Wissenschaftler des University College London haben im Tierversuch festgestellt, dass ein natürlicher Bestandteil von Bohnen, Erdnüssen und Cashews das Wachstum von Krebszellen hemmen kann. Die Substanz, Inositol Pentakisphosphat (oder InsP5) ist besonders interessant, da sie in reichlichen Mengen in den meisten Hülsenfrüchten, in Nüssen und auch in Weizenkleie vorkommt.
Inositol ist wasserlöslich und auch in größeren Mengen nicht giftig, ganz im Gegensatz zu vielen anderen krebshemmenden Stoffen.
InsP5 hemmt im Tierversuch nicht nur das Wachstum von Krebszellen, sondern verstärkt auch bei Lungen- und Eierstockkrebszellen die Wirkung zytotoxischer (klassischer) Krebsmedikamente, wie sie in der Chemotherapie eingesetzt werden. Die Forscher hoffen, dass man InsP5 einsetzen könnte, um Krebszellen vor dem Einsatz von Medikamenten gezielt zu schwächen.
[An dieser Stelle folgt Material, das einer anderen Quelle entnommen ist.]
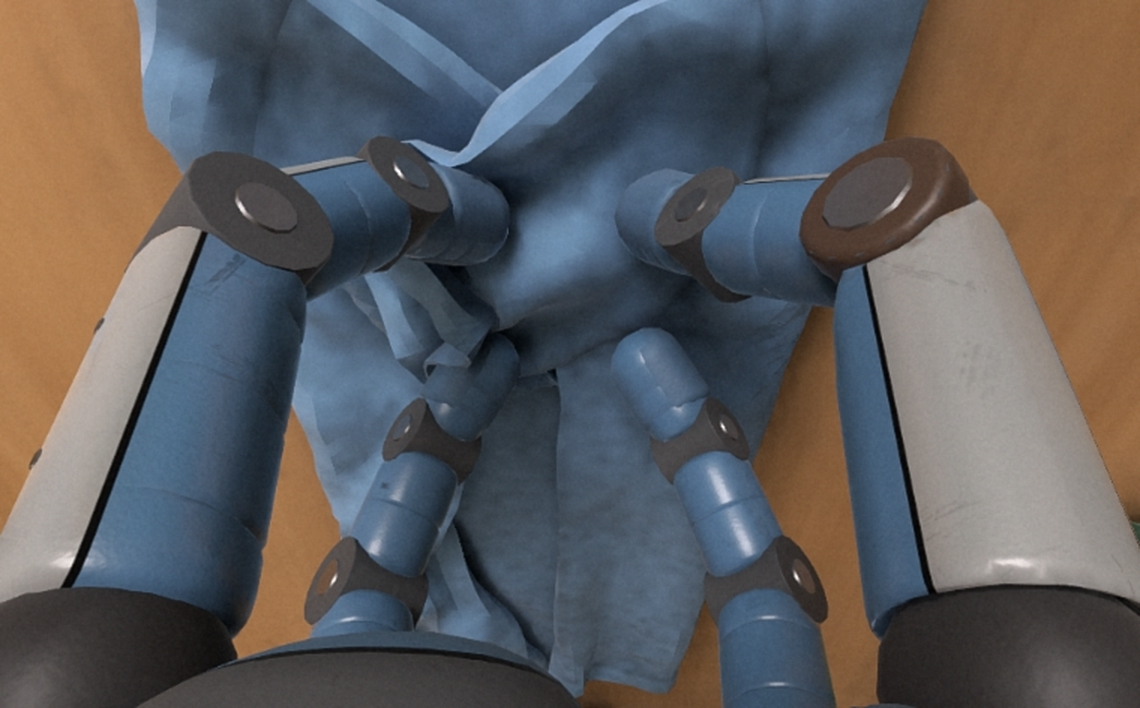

Dass der regelmäßige Verzehr von Bohnen u.a. wegen ihrer Ballaststoffe und der enthaltenen Antioxidanzien der Gesundheit zuträglich ist, wissen wir schon länger. Besonders reich an Antixoidanzien sind kleine rote (Adzuki) Bohnen, rote Kidney Bohnen, Pinto-Bohnen und schwarze Bohnen.
Die Studie wird in der am 15. September erschienen Ausgabe des
Cancer Research Magazine publiziert:
Maffucci T et al. Inhibition of the Phosphatidylinositol 3-Kinase/Akt Pathway by Inositol Pentakisphosphate Results in Antiangiogenic and Antitumor Effects. Cancer Res 2005; 65(18): 8339-49
Was ist Inositol?
Weiter oben ist die englischsprachige Wikipedia zum Thema Inositol verlinkt.
L.I.F.E. brainmachine schreibt über Inositol:
Inosit, Inositol, Myo-Inositol:
Inosit ist ein sechswertiger zyklischer Alkohol (ein Zyklit; kein Zucker).
Das Myo-Inosit (süß-schmeckend) kommt frei im Muskelgewebe und in vielen pflanzlichen und tierischen Organen vor.
Es ist ein zum Vitamin-B2-Komplex gerechneter Wuchsstoff. Bei Mangel treten Haarausfall, Hautentzündungen und Wachstumsstillstand auf . Es findet in der Medizin therapeutische Anwendung bei progressiver Muskeldystrophie ("Muskelschwund") und Lebererkrankungen.
Inosit wird als das in Weizenkeimlingen, Sojabohnen und Erdnüssen befindliche 1-Phosphatidyl-inosit (1:1) aufgenommen.Es kommt bei Mensch und Tier z.B. in Hirn, Leber, Herz und Sperma vor und stellt zwei sehr stoffwechelaktive Komponenten der Myelinscheiden (Nervenbahnen!) dar.